So fuck this country right now, and every single person that has brought on this disgrace of a government and nightmare for the rest of us. But don’t worry, you will also suffer with the policies that only benefit the 1% of the petty billionaire class. You are too ignorant and blind to see. Too fucking stupid. It’s beyond any words. So I’ll leave it at that. We are laughing at you too.

K asked for FROYO today but I just couldn’t bring myself to say yes. I’m going to the gym this evening and needed time to relax after dinner. Also, there is a rainstorm pelting everything right now and some thunder. So I guess Wednesday is the first official day of summer? But who the hell cares? Who the hell made up these imaginary days and rules? The weather hasn’t been cooperating anyways.

I’ve spend the last two days reading the old entries from this blog, most of it which is private. It has to stay private to protect some identities, but as I have mentioned before, it is genius writing. Maybe it can be published as a small memoir one day…without editing. It has to be raw in order to serve its purpose.

I went along a small joy ride today after a work meeting to the country. It was so beautiful, and driving around the lake, seeing those big houses on the hills…how I really wish that was my life. Part of me really wants to stay in the country, but another part of me knows that this would be a lonely life for the most part. Today, I have come to truly realize that I never knew what I was doing with my life. I thought I did, but I really don’t. I don’t think that any of us do. Part of me wants to live in the country, part of me wants to ┬álive in the city outskirts…it’s all a mess. And I will never make enough money to lead the type of life that I want, so that’s another reason to be in a relationship.
And speaking of relationship, we finally broke out of the norm last night and went to a show. He said that I need to have thick skin in order to be with him, and that I should be able to call him out and put him in his place. Although when I have tried to do that, I am met with resistance. Well, I think that I should remind him of this then. He does have a big fortune coming in the future, so that is another advantage. Some days I want things to work out, and some days I am not sure that they will. But isn’t that what I longed for anyway? This whole time? Some one to accept me with all of my flaws? He has been the only one…so far anyway. I really don’t know what I am going to do, and hoping for the best without being proactive and working to improve the relationship isn’t exactly a good plan.
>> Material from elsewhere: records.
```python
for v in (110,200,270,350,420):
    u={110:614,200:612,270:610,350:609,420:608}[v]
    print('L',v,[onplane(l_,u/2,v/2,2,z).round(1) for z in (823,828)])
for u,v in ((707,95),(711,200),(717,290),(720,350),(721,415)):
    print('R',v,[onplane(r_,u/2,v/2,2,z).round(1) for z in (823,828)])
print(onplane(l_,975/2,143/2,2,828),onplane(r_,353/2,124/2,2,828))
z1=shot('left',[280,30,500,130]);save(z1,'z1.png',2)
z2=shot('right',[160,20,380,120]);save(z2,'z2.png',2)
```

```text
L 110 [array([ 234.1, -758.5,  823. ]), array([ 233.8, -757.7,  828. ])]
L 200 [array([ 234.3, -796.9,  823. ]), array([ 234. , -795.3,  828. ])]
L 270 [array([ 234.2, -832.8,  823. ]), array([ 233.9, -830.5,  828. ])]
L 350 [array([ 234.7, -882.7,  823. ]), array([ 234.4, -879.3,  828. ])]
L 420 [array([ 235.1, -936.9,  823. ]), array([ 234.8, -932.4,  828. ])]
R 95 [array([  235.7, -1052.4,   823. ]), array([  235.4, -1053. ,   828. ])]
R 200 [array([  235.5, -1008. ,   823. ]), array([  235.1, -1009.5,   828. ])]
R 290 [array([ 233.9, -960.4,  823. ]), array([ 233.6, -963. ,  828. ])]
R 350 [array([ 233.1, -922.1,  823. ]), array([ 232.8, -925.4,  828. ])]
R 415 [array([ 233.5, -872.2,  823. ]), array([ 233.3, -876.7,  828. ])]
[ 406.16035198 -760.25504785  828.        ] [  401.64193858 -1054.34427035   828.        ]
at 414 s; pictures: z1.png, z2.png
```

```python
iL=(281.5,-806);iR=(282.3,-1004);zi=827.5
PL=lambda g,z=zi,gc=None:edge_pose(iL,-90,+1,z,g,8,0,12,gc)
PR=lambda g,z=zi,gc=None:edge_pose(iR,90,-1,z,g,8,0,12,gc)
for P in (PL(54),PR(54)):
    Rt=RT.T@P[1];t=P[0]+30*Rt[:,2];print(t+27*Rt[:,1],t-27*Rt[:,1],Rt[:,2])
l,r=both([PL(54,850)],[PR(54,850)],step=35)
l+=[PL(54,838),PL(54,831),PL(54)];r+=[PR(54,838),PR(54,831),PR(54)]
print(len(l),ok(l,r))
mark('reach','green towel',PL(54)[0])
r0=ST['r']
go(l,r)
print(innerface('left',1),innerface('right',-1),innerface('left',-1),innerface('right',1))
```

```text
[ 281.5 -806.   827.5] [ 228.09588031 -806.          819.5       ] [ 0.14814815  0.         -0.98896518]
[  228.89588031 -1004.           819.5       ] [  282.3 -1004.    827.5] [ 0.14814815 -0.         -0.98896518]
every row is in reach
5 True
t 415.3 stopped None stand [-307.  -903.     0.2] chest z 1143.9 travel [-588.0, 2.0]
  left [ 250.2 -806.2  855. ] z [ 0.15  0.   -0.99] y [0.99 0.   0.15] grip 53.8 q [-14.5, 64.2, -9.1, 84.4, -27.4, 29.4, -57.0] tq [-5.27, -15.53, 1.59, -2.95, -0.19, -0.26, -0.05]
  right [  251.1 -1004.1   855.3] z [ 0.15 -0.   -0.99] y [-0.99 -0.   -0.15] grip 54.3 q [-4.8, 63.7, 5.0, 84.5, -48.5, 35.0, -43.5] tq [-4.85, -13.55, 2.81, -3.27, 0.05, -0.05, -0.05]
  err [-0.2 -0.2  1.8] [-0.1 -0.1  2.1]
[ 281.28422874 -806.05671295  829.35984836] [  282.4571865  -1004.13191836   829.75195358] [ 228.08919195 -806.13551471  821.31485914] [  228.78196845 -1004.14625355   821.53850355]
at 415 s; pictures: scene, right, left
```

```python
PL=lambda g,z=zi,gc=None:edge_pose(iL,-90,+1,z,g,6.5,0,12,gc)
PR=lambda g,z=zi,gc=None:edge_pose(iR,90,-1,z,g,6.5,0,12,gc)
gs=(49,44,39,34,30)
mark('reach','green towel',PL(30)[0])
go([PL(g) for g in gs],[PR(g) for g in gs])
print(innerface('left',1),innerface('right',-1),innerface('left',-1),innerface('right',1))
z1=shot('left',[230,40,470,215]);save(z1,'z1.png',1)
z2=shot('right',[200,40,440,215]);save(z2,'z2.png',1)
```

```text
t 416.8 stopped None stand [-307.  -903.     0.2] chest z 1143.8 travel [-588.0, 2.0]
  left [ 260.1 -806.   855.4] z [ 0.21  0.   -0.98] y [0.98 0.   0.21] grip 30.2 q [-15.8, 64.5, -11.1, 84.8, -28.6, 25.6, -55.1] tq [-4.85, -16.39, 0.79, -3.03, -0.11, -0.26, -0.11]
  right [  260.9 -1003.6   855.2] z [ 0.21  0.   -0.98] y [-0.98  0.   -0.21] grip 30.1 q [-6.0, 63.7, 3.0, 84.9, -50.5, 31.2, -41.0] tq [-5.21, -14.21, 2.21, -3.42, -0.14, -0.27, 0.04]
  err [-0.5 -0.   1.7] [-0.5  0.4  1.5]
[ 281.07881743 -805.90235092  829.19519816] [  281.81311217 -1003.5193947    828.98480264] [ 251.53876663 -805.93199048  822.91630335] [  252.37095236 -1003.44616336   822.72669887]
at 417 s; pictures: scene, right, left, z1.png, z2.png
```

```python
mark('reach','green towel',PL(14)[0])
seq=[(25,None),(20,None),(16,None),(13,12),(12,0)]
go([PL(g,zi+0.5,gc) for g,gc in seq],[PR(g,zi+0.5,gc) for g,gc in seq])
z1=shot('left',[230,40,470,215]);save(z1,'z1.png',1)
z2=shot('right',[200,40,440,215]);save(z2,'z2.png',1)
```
I received a thank you note from my brother’s finance regarding the present that I bough for their wedding. See you in July indeed. Some things stay the same, and some things change. But don’t they say that things are always changing? Well, as the song says, “The more things seem to change, the more they stay the same.”

I am hoping that the next few weeks give me a break so I can travel to Vermont on a Saturday. The weather has been plotting against me. I don’t appreciate it one bit! We aren’t even allowed to have decent weather in this bankrupt state…people are leaving, businesses are leaving…what will there be in the end?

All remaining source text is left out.